En la puerta, encontraron una gran hueste de hombres, viejos y jóvenes, ya montados. Eran más de mil. Las lanzas en alto, semejaban un bosque naciente. Un potente y jubiloso clamor saludó la aparición de Théoden. Algunos hombres sujetaban el caballo del rey, Crinblanca, ya listo para la partida, y otros cuidaban las cabalgaduras de Aragorn y Legolas. Gimli estaba malhumorado, con el ceño fruncido, pero Éomer se le acercó, llevando el caballo por la brida.

—¡Salve, Gimli hijo de Glóin! —exclamó—. No he tenido tiempo para aprender a expresarme en un lenguaje más delicado, bajo tu guía como me prometiste. ¿Pero no será mejor que olvidemos nuestra querella? Al menos no volveré a hablar mal de la Dama del Bosque.
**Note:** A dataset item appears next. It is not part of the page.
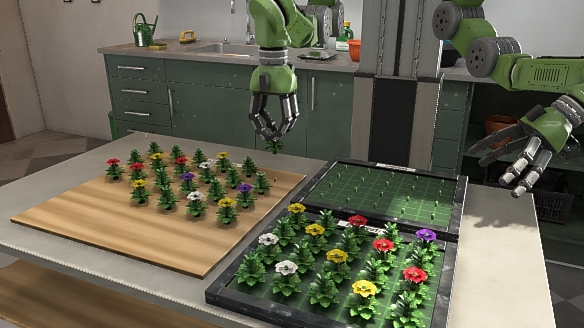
—Olvidaré mi ira, por un tiempo, Éomer hijo de Éomund —dijo Gimli—, pero si un día llegas a ver a la Dama Galadriel con tus propios ojos, tendrás que reconocerla como la más hermosa de las damas, o acabará nuestra amistad.
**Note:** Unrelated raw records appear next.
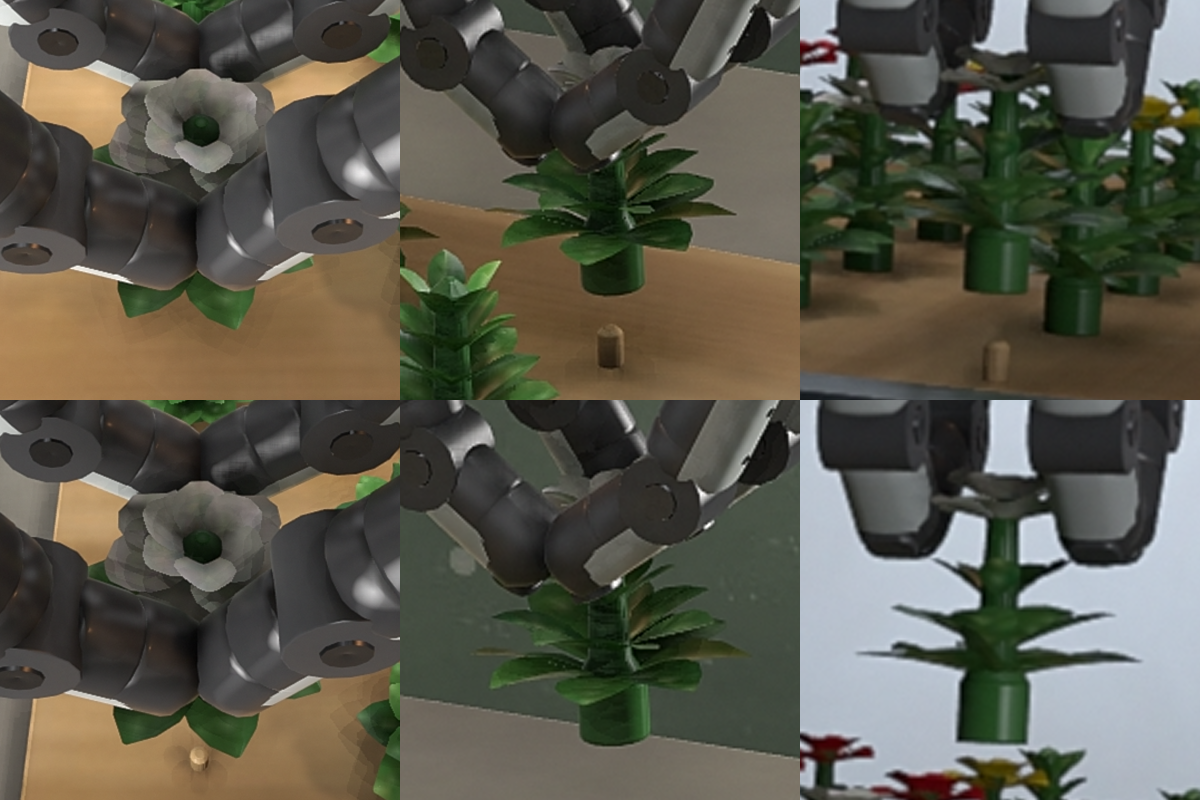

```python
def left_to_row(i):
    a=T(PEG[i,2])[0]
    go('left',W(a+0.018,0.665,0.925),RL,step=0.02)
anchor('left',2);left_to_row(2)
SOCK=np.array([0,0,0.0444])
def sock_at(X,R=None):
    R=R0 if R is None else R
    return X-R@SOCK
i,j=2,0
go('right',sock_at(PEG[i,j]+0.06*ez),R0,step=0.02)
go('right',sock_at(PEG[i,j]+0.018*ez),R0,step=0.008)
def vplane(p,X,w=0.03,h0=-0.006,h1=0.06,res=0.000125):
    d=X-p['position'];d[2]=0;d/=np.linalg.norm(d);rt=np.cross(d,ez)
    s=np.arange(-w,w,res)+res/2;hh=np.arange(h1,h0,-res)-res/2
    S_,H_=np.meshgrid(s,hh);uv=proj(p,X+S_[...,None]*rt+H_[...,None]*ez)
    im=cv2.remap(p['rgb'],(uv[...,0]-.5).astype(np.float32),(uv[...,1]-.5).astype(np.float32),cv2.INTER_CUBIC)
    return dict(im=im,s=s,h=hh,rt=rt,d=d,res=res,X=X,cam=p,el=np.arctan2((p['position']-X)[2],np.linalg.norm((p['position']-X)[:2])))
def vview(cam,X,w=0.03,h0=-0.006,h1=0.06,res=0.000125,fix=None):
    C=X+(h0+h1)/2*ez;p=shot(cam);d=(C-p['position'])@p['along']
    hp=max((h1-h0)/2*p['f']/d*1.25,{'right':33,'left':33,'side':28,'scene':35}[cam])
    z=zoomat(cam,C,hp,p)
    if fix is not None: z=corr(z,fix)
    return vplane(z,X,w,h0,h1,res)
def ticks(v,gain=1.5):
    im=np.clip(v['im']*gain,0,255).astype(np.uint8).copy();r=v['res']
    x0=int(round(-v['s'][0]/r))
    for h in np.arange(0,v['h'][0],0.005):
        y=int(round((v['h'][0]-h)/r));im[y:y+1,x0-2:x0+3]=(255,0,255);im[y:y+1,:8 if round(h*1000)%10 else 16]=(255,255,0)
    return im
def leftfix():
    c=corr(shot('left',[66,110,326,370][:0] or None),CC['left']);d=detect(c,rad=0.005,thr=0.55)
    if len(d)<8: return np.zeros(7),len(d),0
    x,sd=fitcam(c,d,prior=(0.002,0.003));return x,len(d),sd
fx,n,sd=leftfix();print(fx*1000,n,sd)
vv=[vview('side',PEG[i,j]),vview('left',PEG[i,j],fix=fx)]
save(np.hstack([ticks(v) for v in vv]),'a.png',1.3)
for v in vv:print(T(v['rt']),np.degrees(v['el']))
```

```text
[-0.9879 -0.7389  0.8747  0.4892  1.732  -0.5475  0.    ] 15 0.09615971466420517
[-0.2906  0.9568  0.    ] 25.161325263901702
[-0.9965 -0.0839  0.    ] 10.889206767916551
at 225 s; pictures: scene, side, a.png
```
—¡Que así sea! —exclamó Éomer—. Pero hasta ese momento, perdóname, y en prueba de tu perdón cabalga conmigo en mi silla, te lo ruego. Gandalf marchará a la cabeza con el Señor de la Marca; pero Pies de Fuego, mi caballo, nos llevará a los dos, si tú quieres.

—Te lo agradezco de veras —dijo Gimli muy complacido—. Con todo gusto montaré contigo si Legolas, mi camarada, cabalga a nuestro lado.

—Así será —dijo Éomer—. Legolas a mi izquierda y Aragorn a mi diestra, ¡y nadie se atreverá a ponerse delante de nosotros!

—¿Dónde está Sombragrís? —preguntó Gandalf.

—Corriendo desbocado por los prados —le respondieron—. No deja que ningún hombre se le acerque. Allá va, por el vado, como una sombra entre los sauces.

Gandalf silbó y llamó al caballo por su nombre, y el animal levantó la cabeza y relinchó; y en seguida, volviéndose, corrió como una flecha hacia la hueste.

—Si el Viento del Oeste tuviera un cuerpo visible, así de veloz soplaría —dijo Éomer, mientras el caballo corría hasta detenerse delante del mago.

—Se diría que el regalo se ha entregado ya —dijo Théoden—. Pero, prestad oídos, todos los presentes. Aquí y ahora nombro a mi huésped Gandalf Capagrís, el más sabio de los consejeros, el más bienvenido de todos los vagabundos, un señor de la Marca, un jefe de los Eorlingas, mientras perdure nuestra dinastía; y le doy a Sombragrís, príncipe de caballos.

—Gracias, Rey Théoden —dijo Gandalf. Luego, de súbito, echó atrás la capa gris, arrojó a un lado el sombrero y saltó sobre la grupa del caballo. No llevaba yelmo ni cota de malla. Los cabellos de nieve le flotaban al viento, y las blancas vestiduras resplandecieron al sol con un brillo enceguecedor.